Structuring Partner Investments in the UAE: A Practical SPV Case from Dubai
When investors come together around a good opportunity, the focus is usually on the asset, the numbers, and the upside. Trust is high, intentions are good, and the assumption is that “we’ll figure the rest out later.”
In practice, this is where many partnerships begin to crack.
At Affinitas FZCO, we regularly see investor groups reach the same moment of hesitation just before signing a deal:
What happens if one partner wants to exit early?
What if a shareholder passes away?
Who can approve a sale, take on debt, or change the structure?
These questions don’t signal a weak partnership. They signal a serious one.

The Challenge
Recently, a Dubai-based investor group approached us while preparing to invest jointly in a UAE asset. The commercial opportunity was sound and the partners were aligned, but they understood that alignment today does not automatically protect a partnership tomorrow.
Their requirement was not complexity for its own sake. They wanted a structure that would remain functional under pressure.
Specifically, they needed clarity around ownership and returns, protection against unilateral decisions, a fair and predictable profit mechanism, and flexibility for exits without destabilising the investment.
The Structuring Approach
We advised the use of a DMCC Special Purpose Vehicle (SPV) and focused on governance and economics as two related but distinct layers.
The structure was designed so that economic participation reflected each investor’s contribution, while decision-making authority remained efficient and clearly defined.

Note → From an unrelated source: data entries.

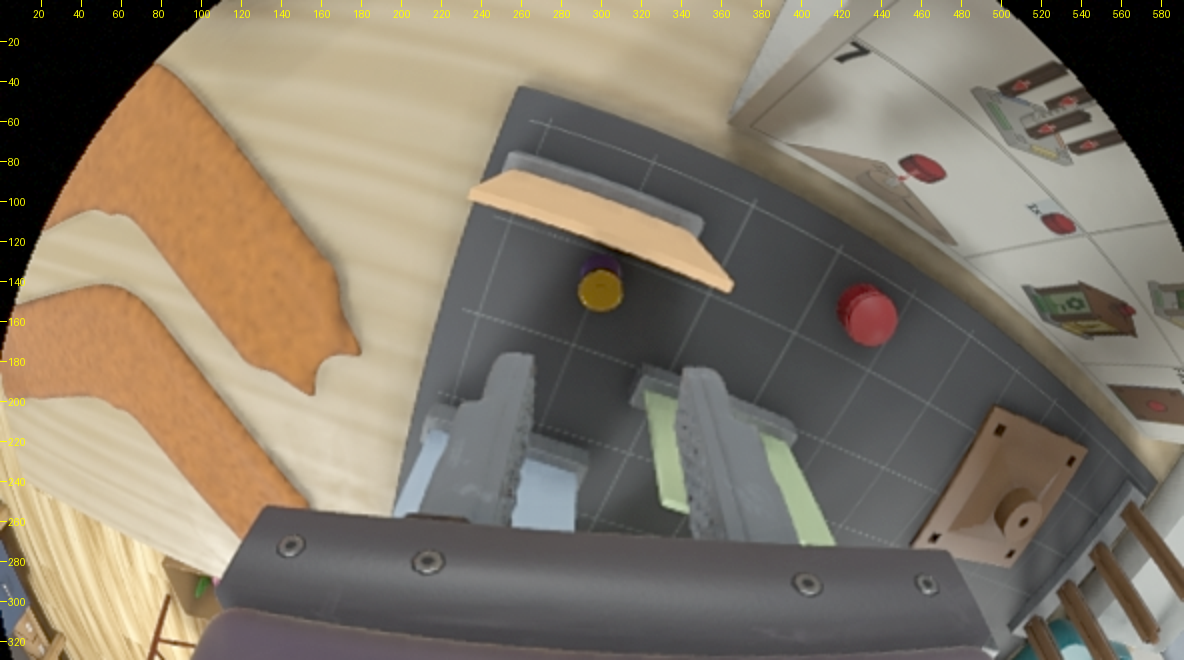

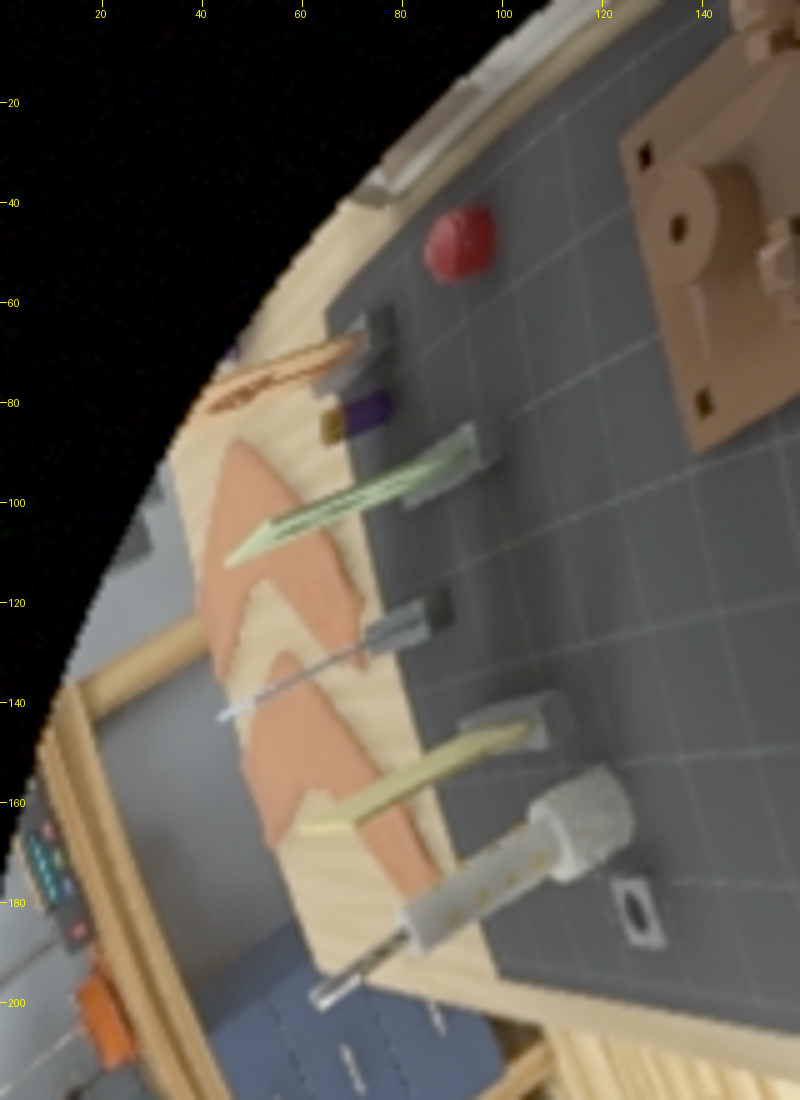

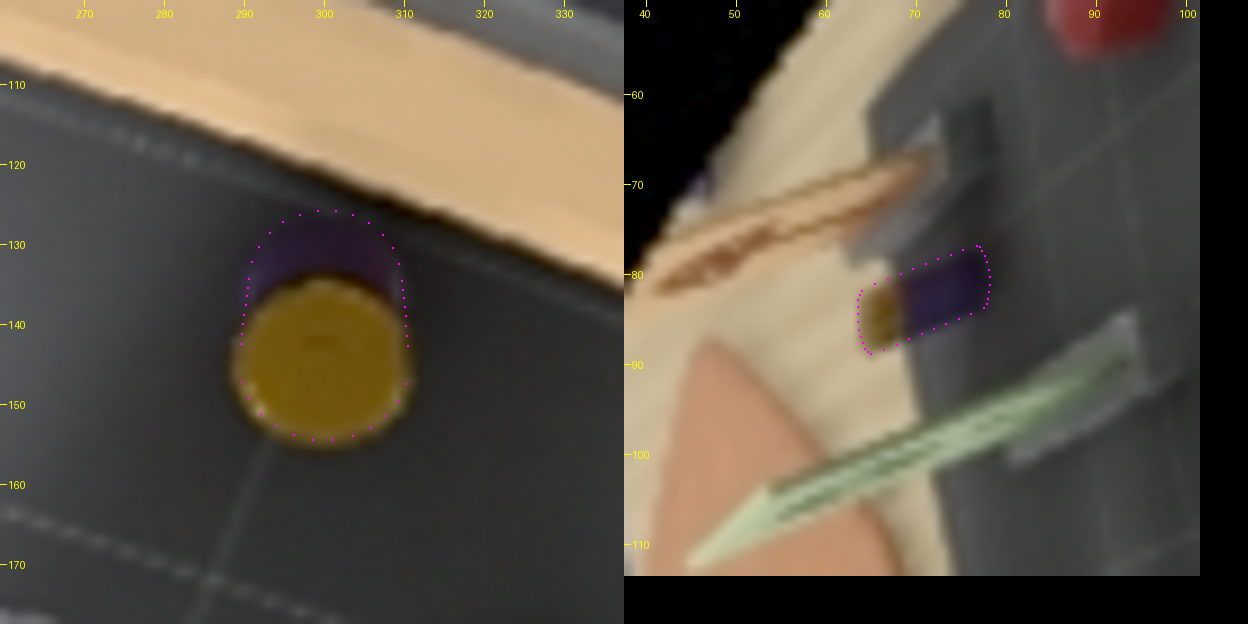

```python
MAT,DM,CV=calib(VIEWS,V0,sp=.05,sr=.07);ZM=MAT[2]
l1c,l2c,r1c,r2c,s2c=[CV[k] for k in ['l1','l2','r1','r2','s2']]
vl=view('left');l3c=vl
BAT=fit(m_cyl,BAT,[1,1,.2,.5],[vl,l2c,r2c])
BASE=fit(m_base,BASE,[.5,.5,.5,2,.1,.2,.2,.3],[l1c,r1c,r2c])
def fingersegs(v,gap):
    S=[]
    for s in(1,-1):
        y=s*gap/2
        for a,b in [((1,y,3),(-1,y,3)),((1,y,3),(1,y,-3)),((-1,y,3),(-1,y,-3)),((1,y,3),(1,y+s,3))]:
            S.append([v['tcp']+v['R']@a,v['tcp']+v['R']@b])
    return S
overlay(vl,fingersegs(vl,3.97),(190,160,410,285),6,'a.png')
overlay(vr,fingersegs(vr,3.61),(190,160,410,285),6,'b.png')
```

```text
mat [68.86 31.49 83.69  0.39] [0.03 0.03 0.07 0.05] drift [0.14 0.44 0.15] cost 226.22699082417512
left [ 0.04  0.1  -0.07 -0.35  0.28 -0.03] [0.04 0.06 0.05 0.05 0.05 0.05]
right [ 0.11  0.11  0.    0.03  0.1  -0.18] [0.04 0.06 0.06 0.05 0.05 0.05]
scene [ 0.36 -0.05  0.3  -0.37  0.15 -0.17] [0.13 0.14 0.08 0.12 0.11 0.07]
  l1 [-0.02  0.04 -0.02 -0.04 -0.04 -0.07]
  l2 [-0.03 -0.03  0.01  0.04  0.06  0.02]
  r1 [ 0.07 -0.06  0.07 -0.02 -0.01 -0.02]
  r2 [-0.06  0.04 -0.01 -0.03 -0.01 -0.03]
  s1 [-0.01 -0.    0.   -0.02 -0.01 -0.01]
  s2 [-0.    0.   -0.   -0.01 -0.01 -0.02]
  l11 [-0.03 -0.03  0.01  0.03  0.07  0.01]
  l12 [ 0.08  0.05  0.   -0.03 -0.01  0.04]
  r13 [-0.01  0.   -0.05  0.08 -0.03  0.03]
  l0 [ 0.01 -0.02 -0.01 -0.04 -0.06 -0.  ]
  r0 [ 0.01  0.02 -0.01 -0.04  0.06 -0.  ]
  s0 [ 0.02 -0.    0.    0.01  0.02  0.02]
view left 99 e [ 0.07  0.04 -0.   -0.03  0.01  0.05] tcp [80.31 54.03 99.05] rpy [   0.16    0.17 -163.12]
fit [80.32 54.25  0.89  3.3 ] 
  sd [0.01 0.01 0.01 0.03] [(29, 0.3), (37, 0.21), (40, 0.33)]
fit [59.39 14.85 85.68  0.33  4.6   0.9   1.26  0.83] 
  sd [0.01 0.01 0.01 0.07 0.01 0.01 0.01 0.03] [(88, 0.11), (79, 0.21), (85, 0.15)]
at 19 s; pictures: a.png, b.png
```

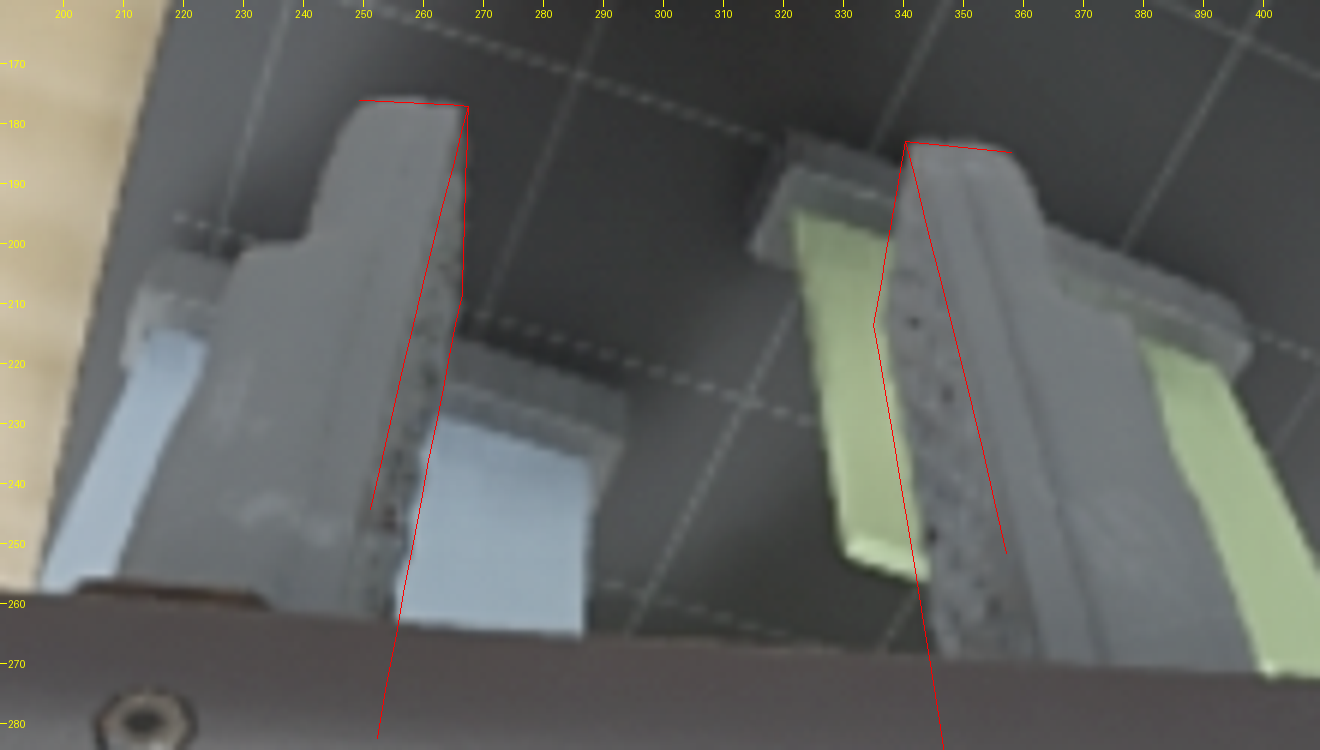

Capital recovery was prioritised before profit sharing, ensuring that investors recovered their initial investment under agreed conditions before moving into profit distribution.
Key decisions — such as selling the asset, raising debt, or changing the capital structure — were classified as reserved matters, requiring collective approval rather than individual discretion. Transfer restrictions were also implemented, giving existing investors first rights in the event of an exit and preventing unexpected third-party involvement.
Finally, the SPV included regular reporting obligations, ensuring transparency and reducing the risk of mistrust caused by information gaps rather than actual performance.
The Outcome
The result was a structure that all parties understood from day one. No assumptions were left undocumented. No critical powers were implied rather than defined.
Most importantly, the structure protected not only the capital invested, but the relationships between the investors themselves. This is often overlooked, yet it is one of the primary reasons partnerships fail even when the underlying investment performs well.
Where This Type of SPV Works Best
This approach is particularly effective for family investment holdings, partner-led ventures, real estate investments, and UAE-based venture or asset investments where multiple stakeholders are involved.
The underlying principle is simple: the best SPV structures are not over-engineered. They are commercially aligned, clearly governed, and tailored to the realities of how investors actually make decisions.
In our experience, the majority of partnership disputes arise from three recurring issues: unclear decision-making authority, the absence of a defined exit mechanism, and profit distributions that were assumed to be “obvious” but never formally agreed.
The most effective time to address these risks is not when tensions arise, but before the investment is made.
If you are entering a joint investment in the UAE and want a structure that protects all parties from the start, this is exactly what a well-designed SPV is meant to do.